Jordan Lyanchev Jan 11, 2021 12:00
During the latest dip in Bitcoin's price, the CIO of Guggenheim said that it's "time to take some money off the table."

Scott Minerd, the CIO of the Wall Street behemoth Guggenheim Partners that recently decided to allocate funds in BTC, said that bitcoin’s recent price increase was unsustainable in the short term.

Furthermore, he advised that it was time to take some money off the table, but speculations arose if this is part of Minerd’s master plan to buy BTC at a lower price.

Guggenheim CIO Warns Of Unsustainable BTC Run

The Chief Investment Officer of Guggenheim Partners took it to Twitter to assert that bitcoin’s recent parabolic rise to the new high of over $40,000 was “unsustainable in the near term.” His opinion came during the vicious price drops in the market that drove BTC to an intraday low beneath $33,000.

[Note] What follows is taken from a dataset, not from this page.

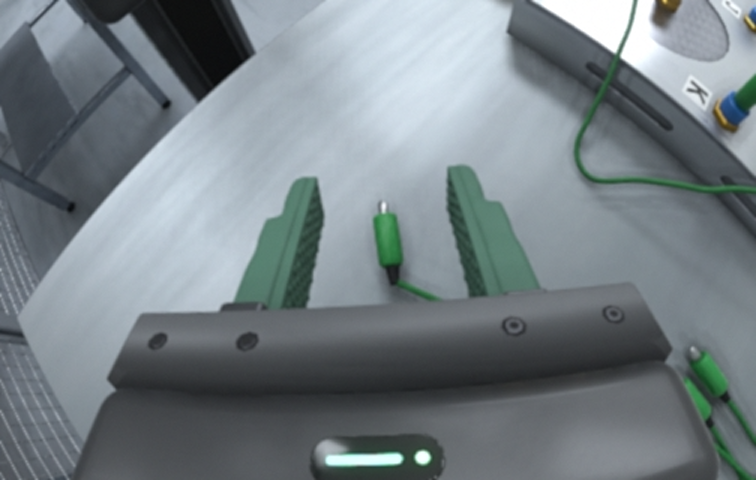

Minerd believes that the “technical upside of $35,000 has been exceeded,” and he advised that it was time to “take some money off the table.”

CryptoPotato reported back in November that Guggenheim filed a document with the US Securities and Exchange Commission (SEC) seeking approval to allocate millions of dollars in BTC.

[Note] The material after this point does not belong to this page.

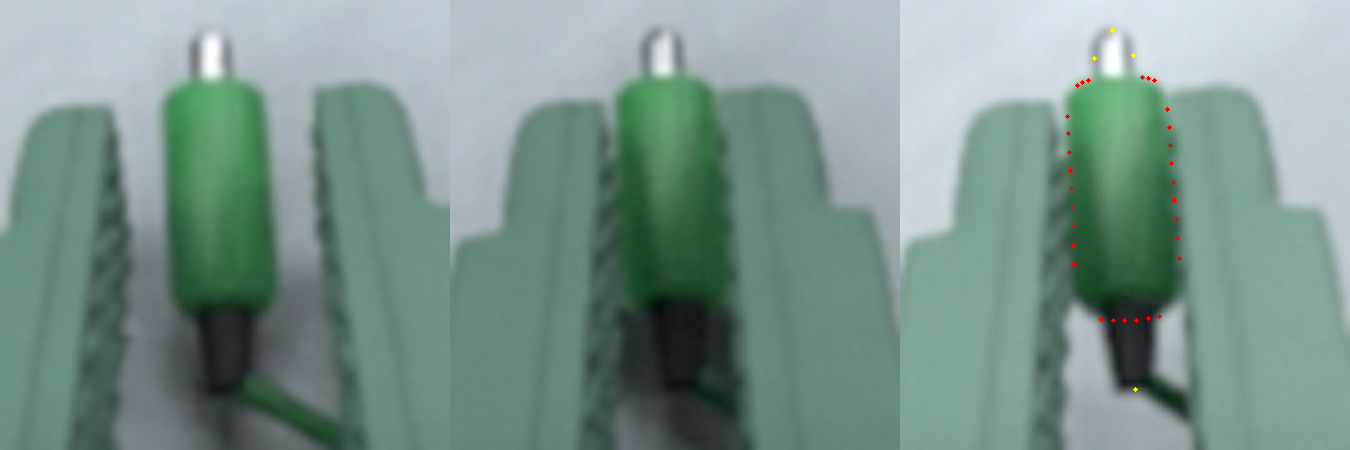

Later on, Minerd said that his company’s fundamental analysis has shown that bitcoin should be worth around $400,000. The executive also noted that Guggenheim “made the decision to start allocating toward bitcoin when bitcoin was at $10,000. It’s a little more challenging with the current price closer to $20,000.”

This last part has raised numerous speculations within the cryptocurrency community of a bigger plan in play.

Does Guggenheim Want To Enter At Lower Prices?

Popular cryptocurrency commentator Alex Kruger picked up on Minerd’s words. According to the SEC document, Guggenheim’s request would become effective on January 31st, 2021. Meaning, the company would have the option to purchase bitcoin through Grayscale’s Bitcoin Trust (GBTC) at the end of January, the earliest.

With BTC hovering at nearly two times the price that Minerd classified as “challenging” for his company to enter, Kruger suggested that “he wants everyone to dump so his firm may buy the dip.”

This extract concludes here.